O aparecimento da democracia é uma curiosa combinação institucional marcada, entre outras coisas, por virtudes públicas, ações coletivas de grupos de interesse, arranjos ideológicos, e muita paciência. Nenhum país ou região do mundo pode reivindicar a exclusiva engenhosidade de ter inventado a democracia na sua totalidade.

Atenienses nos forneceram a fórmula filosófica da democracia – o governo do povo –, organizado sob os fundamentos da Ágora, i.e., da grande assembleia de homens livre – os cidadãos. Os nórdicos, por sua vez, mostraram as virtudes da vida comunitária pautada na coesão tribal e étnica. Já os ingleses apostaram na sabedoria do pluralismo e nas virtudes liberais das instituições – o modelo Westminster. Os norte-americanos possibilitaram a inclusividade por meio da conversão de indivíduos livre em cidadãos, de cidadãos em eleitores que podem, assim, participar amplamente da vida política sob o espírito republicano e federativo.

As longas veredas da democratização brasileira condicionaram a formação de Estado nacional superior à sociedade. Aquele subordinando, disciplinando e dominando a dinâmica da morfologia social organicamente desigual e hierárquica. Esta relação assimétrica entre Estado e sociedade é um dos indicadores para se entender um pouco do drama social brasileiro. Nesse sentido, podemos entender a democracia brasileira como é um somatório marcado pela democratização de longo prazo, ainda incompleta.

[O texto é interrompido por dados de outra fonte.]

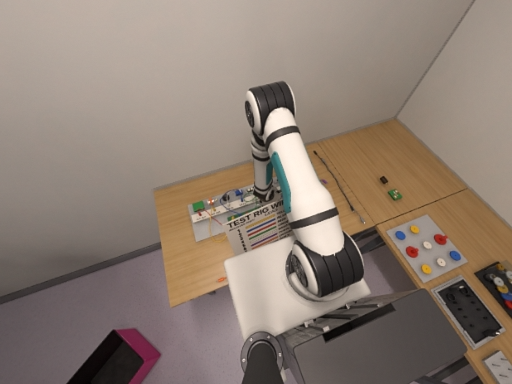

A democratização do Executivo é a mais antiga. Está ligada à própria formação do Estado nacional no século XIX. Esta democratização do poder Executivo diz respeito à prestação de contas e à responsividade de seus atos. Em linhas gerais, os mecanismos de transparência e compliance acompanham parte da estrutura de governabilidade, pois do contrário o chefe de governo pode incorrer em crimes de responsabilidade administrativa (o que pode redundar em impeachment). Infelizmente, esta não é a regra geral no Brasil que tem ilhas de excelente administrativa e zonas cinzentas de práticas clientelistas na estrutura do Estado.

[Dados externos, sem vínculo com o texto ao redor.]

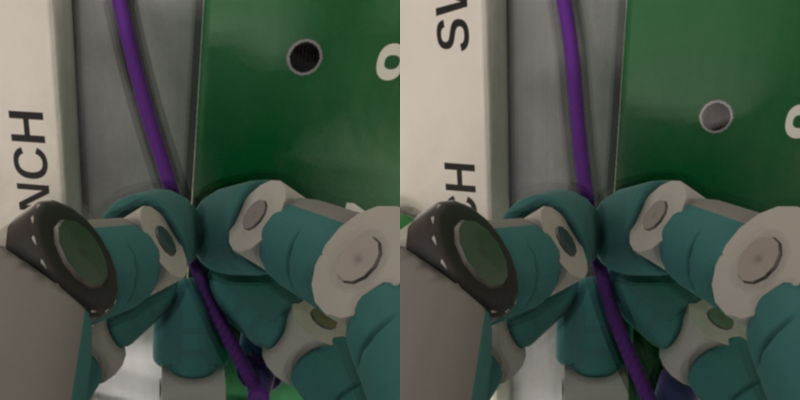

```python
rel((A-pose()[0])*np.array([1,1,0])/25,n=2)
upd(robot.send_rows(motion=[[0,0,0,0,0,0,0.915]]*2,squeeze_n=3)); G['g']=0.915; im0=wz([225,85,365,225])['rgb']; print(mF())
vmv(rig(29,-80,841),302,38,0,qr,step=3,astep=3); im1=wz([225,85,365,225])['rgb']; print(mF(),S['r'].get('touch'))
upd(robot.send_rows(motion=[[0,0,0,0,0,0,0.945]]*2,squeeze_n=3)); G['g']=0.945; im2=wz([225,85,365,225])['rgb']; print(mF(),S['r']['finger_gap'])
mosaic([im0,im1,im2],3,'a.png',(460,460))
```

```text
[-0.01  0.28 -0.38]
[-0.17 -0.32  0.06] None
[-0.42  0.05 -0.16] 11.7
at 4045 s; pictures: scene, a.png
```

Democratização do Legislativo é mais recente, pois vem no bojo da constituição de 1988. A abertura do Legislativo à opinião pública e aos mecanismos de controle – assim conhecidos como e-government – são certificadas nas estruturas intralegislativas como a Mesa Diretora, as Comissões Parlamentares a o Colégio de Líderes. Os mecanismo de controle no Legislativo são eficiente por uma única razão: o jogo parlamentar entre oposição e situação, esquerda e direita, e o escrutínio eleitoral inibem a formação de um espírito corporativo entre os parlamentares

Por fim, o Judiciário representa a última fronteira da democratização. Diferente dos outros poderes da República, o Judiciário passa por uma lenta e contraditória modernização de suas instâncias decisórias. O Judiciário é historicamente um poder oligárquico, onde as práticas do cunhadismo, privilégios corporativistas, proteção de familiares e supersalários são a regra. O poder Judiciário no Brasil, por sua estrutura endógena de reprodução burocrática, engessa a inovação burocrática, porém perpetua as práticas mais privativas e menos transparentes.

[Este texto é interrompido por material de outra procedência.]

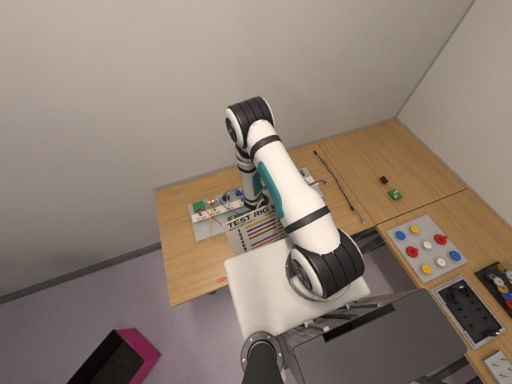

Por mais que se tenha tentado até hoje, o Judiciário é ainda bastante reticente às mudanças institucionais necessárias para uma redução do gigantismo estatal e maior protagonismo da sociedade e dos outros poderes da República dentro de um sistema de controle mútuo de freios e contrapesos.

As fronteiras da democratização passam necessariamente pelo maior e mais seguro papel da sociedade civil nos mecanismo de controle e participação. Uma cidadania para valer demanda por mais poder popular nas instâncias de poder. Precisamos avançar muitos mais nas fronteiras da democratização do Estado de Direito.